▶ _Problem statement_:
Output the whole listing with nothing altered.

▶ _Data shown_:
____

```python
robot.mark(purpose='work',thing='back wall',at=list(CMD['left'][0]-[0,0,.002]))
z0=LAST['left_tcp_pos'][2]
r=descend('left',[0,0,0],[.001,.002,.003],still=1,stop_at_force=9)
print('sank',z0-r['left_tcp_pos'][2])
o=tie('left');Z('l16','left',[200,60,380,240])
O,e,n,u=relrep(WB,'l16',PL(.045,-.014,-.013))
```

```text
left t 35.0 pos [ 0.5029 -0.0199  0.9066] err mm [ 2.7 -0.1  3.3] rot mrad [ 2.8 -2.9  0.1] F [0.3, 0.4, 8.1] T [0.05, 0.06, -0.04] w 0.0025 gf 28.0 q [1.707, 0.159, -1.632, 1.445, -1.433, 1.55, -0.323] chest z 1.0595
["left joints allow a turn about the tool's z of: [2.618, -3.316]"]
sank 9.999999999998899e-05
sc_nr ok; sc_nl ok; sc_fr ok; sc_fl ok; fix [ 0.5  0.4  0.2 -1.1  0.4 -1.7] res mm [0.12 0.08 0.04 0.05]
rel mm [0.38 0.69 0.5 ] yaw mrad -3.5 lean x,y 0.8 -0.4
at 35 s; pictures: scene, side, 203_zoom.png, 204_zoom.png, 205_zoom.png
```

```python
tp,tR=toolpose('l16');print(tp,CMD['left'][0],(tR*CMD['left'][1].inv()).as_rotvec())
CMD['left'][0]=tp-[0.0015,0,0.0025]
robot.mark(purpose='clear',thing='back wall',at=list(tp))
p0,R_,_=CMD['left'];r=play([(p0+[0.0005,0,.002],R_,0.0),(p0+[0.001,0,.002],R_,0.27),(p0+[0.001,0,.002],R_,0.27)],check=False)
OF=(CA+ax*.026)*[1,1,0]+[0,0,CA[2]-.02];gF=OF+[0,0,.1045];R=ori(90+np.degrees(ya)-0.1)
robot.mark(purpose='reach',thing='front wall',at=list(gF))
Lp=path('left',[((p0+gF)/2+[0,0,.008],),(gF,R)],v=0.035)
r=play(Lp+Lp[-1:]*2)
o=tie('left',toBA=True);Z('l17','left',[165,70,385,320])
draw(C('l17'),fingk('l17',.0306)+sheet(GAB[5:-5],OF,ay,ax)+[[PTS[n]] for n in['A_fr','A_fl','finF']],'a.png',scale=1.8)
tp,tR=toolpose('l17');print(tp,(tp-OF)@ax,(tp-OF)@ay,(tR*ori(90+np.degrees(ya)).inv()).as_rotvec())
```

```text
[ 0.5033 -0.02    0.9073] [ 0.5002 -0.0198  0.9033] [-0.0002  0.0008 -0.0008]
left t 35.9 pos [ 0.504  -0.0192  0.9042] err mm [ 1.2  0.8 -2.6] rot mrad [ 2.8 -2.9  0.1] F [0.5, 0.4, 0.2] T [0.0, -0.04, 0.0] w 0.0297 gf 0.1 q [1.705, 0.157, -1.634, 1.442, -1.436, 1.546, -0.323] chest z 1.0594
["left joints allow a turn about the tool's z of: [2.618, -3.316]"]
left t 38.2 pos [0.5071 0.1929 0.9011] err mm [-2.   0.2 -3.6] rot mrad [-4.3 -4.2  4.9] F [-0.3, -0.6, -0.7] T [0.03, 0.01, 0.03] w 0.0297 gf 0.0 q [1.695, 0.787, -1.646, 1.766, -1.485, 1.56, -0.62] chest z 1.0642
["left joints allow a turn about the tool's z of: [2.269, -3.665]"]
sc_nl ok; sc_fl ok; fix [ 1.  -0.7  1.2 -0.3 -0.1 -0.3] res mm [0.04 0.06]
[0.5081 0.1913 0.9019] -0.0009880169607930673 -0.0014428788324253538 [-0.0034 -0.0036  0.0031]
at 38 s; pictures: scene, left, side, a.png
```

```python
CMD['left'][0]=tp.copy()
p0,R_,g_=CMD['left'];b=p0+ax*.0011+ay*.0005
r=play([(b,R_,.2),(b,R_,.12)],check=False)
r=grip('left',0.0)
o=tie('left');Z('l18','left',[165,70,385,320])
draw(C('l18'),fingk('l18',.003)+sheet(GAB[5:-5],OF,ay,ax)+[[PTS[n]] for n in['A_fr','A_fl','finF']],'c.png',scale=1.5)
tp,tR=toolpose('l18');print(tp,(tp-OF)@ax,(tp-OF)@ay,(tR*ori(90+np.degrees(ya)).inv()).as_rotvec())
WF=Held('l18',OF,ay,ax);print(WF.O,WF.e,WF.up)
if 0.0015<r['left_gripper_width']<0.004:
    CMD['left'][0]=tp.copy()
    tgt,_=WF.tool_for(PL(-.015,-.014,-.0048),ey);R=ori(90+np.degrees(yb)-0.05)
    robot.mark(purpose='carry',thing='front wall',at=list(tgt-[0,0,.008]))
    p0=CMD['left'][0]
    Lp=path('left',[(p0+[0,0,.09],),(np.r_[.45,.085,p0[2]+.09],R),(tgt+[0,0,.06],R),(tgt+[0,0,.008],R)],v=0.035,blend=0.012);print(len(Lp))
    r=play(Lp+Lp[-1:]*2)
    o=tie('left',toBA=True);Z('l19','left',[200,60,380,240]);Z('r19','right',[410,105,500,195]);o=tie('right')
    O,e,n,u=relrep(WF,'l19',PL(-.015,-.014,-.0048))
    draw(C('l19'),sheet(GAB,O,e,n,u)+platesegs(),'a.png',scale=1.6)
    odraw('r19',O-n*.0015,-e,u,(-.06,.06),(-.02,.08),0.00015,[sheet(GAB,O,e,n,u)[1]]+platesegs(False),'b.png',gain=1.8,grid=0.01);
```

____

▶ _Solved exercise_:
```python
robot.mark(purpose='work',thing='back wall',at=list(CMD['left'][0]-[0,0,.002]))
z0=LAST['left_tcp_pos'][2]
r=descend('left',[0,0,0],[.001,.002,.003],still=1,stop_at_force=9)
print('sank',z0-r['left_tcp_pos'][2])
o=tie('left');Z('l16','left',[200,60,380,240])
O,e,n,u=relrep(WB,'l16',PL(.045,-.014,-.013))
```

```text
left t 35.0 pos [ 0.5029 -0.0199  0.9066] err mm [ 2.7 -0.1  3.3] rot mrad [ 2.8 -2.9  0.1] F [0.3, 0.4, 8.1] T [0.05, 0.06, -0.04] w 0.0025 gf 28.0 q [1.707, 0.159, -1.632, 1.445, -1.433, 1.55, -0.323] chest z 1.0595
["left joints allow a turn about the tool's z of: [2.618, -3.316]"]
sank 9.999999999998899e-05
sc_nr ok; sc_nl ok; sc_fr ok; sc_fl ok; fix [ 0.5  0.4  0.2 -1.1  0.4 -1.7] res mm [0.12 0.08 0.04 0.05]
rel mm [0.38 0.69 0.5 ] yaw mrad -3.5 lean x,y 0.8 -0.4
at 35 s; pictures: scene, side, 203_zoom.png, 204_zoom.png, 205_zoom.png
```

```python
tp,tR=toolpose('l16');print(tp,CMD['left'][0],(tR*CMD['left'][1].inv()).as_rotvec())
CMD['left'][0]=tp-[0.0015,0,0.0025]
robot.mark(purpose='clear',thing='back wall',at=list(tp))
p0,R_,_=CMD['left'];r=play([(p0+[0.0005,0,.002],R_,0.0),(p0+[0.001,0,.002],R_,0.27),(p0+[0.001,0,.002],R_,0.27)],check=False)
OF=(CA+ax*.026)*[1,1,0]+[0,0,CA[2]-.02];gF=OF+[0,0,.1045];R=ori(90+np.degrees(ya)-0.1)
robot.mark(purpose='reach',thing='front wall',at=list(gF))
Lp=path('left',[((p0+gF)/2+[0,0,.008],),(gF,R)],v=0.035)
r=play(Lp+Lp[-1:]*2)
o=tie('left',toBA=True);Z('l17','left',[165,70,385,320])
draw(C('l17'),fingk('l17',.0306)+sheet(GAB[5:-5],OF,ay,ax)+[[PTS[n]] for n in['A_fr','A_fl','finF']],'a.png',scale=1.8)
tp,tR=toolpose('l17');print(tp,(tp-OF)@ax,(tp-OF)@ay,(tR*ori(90+np.degrees(ya)).inv()).as_rotvec())
```

```text
[ 0.5033 -0.02    0.9073] [ 0.5002 -0.0198  0.9033] [-0.0002  0.0008 -0.0008]
left t 35.9 pos [ 0.504  -0.0192  0.9042] err mm [ 1.2  0.8 -2.6] rot mrad [ 2.8 -2.9  0.1] F [0.5, 0.4, 0.2] T [0.0, -0.04, 0.0] w 0.0297 gf 0.1 q [1.705, 0.157, -1.634, 1.442, -1.436, 1.546, -0.323] chest z 1.0594
["left joints allow a turn about the tool's z of: [2.618, -3.316]"]
left t 38.2 pos [0.5071 0.1929 0.9011] err mm [-2.   0.2 -3.6] rot mrad [-4.3 -4.2  4.9] F [-0.3, -0.6, -0.7] T [0.03, 0.01, 0.03] w 0.0297 gf 0.0 q [1.695, 0.787, -1.646, 1.766, -1.485, 1.56, -0.62] chest z 1.0642
["left joints allow a turn about the tool's z of: [2.269, -3.665]"]
sc_nl ok; sc_fl ok; fix [ 1.  -0.7  1.2 -0.3 -0.1 -0.3] res mm [0.04 0.06]
[0.5081 0.1913 0.9019] -0.0009880169607930673 -0.0014428788324253538 [-0.0034 -0.0036  0.0031]
at 38 s; pictures: scene, left, side, a.png
```

```python
CMD['left'][0]=tp.copy()
p0,R_,g_=CMD['left'];b=p0+ax*.0011+ay*.0005
r=play([(b,R_,.2),(b,R_,.12)],check=False)
r=grip('left',0.0)
o=tie('left');Z('l18','left',[165,70,385,320])
draw(C('l18'),fingk('l18',.003)+sheet(GAB[5:-5],OF,ay,ax)+[[PTS[n]] for n in['A_fr','A_fl','finF']],'c.png',scale=1.5)
tp,tR=toolpose('l18');print(tp,(tp-OF)@ax,(tp-OF)@ay,(tR*ori(90+np.degrees(ya)).inv()).as_rotvec())
WF=Held('l18',OF,ay,ax);print(WF.O,WF.e,WF.up)
if 0.0015<r['left_gripper_width']<0.004:
    CMD['left'][0]=tp.copy()
    tgt,_=WF.tool_for(PL(-.015,-.014,-.0048),ey);R=ori(90+np.degrees(yb)-0.05)
    robot.mark(purpose='carry',thing='front wall',at=list(tgt-[0,0,.008]))
    p0=CMD['left'][0]
    Lp=path('left',[(p0+[0,0,.09],),(np.r_[.45,.085,p0[2]+.09],R),(tgt+[0,0,.06],R),(tgt+[0,0,.008],R)],v=0.035,blend=0.012);print(len(Lp))
    r=play(Lp+Lp[-1:]*2)
    o=tie('left',toBA=True);Z('l19','left',[200,60,380,240]);Z('r19','right',[410,105,500,195]);o=tie('right')
    O,e,n,u=relrep(WF,'l19',PL(-.015,-.014,-.0048))
    draw(C('l19'),sheet(GAB,O,e,n,u)+platesegs(),'a.png',scale=1.6)
    odraw('r19',O-n*.0015,-e,u,(-.06,.06),(-.02,.08),0.00015,[sheet(GAB,O,e,n,u)[1]]+platesegs(False),'b.png',gain=1.8,grid=0.01);
```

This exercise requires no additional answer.